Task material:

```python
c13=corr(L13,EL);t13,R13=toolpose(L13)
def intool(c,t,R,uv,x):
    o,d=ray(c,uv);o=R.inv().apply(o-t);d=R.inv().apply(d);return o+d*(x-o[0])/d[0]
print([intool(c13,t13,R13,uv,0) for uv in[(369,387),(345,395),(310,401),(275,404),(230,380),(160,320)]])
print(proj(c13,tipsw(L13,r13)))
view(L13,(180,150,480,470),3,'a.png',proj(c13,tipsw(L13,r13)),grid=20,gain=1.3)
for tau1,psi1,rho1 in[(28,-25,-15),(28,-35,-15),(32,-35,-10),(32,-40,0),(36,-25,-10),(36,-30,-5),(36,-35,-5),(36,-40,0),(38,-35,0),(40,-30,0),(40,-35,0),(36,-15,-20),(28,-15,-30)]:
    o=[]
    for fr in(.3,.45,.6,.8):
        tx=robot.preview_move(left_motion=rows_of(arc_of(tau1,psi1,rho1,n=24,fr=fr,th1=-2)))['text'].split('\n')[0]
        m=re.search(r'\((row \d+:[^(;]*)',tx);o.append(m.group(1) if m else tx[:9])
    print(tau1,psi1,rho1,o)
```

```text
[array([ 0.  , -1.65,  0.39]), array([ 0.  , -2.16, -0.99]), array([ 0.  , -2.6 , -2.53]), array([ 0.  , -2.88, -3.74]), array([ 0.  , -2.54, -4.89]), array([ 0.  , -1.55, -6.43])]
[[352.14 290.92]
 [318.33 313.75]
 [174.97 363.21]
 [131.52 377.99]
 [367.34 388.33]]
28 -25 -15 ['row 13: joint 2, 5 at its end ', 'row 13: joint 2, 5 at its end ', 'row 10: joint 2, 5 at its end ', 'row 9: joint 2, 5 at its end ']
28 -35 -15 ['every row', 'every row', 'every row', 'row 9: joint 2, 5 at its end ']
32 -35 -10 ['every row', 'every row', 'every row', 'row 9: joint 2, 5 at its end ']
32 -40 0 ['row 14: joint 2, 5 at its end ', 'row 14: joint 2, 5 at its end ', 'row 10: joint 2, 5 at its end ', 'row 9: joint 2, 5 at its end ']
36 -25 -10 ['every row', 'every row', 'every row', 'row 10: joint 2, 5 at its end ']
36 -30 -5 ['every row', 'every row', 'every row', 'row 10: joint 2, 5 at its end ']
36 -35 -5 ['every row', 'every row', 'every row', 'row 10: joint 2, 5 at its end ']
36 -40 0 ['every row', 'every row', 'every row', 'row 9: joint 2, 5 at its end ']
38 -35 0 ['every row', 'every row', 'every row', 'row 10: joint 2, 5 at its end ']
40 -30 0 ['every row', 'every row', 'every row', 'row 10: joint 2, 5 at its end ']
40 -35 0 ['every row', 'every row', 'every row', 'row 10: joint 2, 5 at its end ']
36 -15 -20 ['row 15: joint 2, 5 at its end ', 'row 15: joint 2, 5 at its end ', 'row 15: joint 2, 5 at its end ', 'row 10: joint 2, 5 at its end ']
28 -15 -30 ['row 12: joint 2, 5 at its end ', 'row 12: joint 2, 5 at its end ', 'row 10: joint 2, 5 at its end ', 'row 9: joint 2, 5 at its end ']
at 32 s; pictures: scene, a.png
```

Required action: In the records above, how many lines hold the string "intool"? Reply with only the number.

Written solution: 2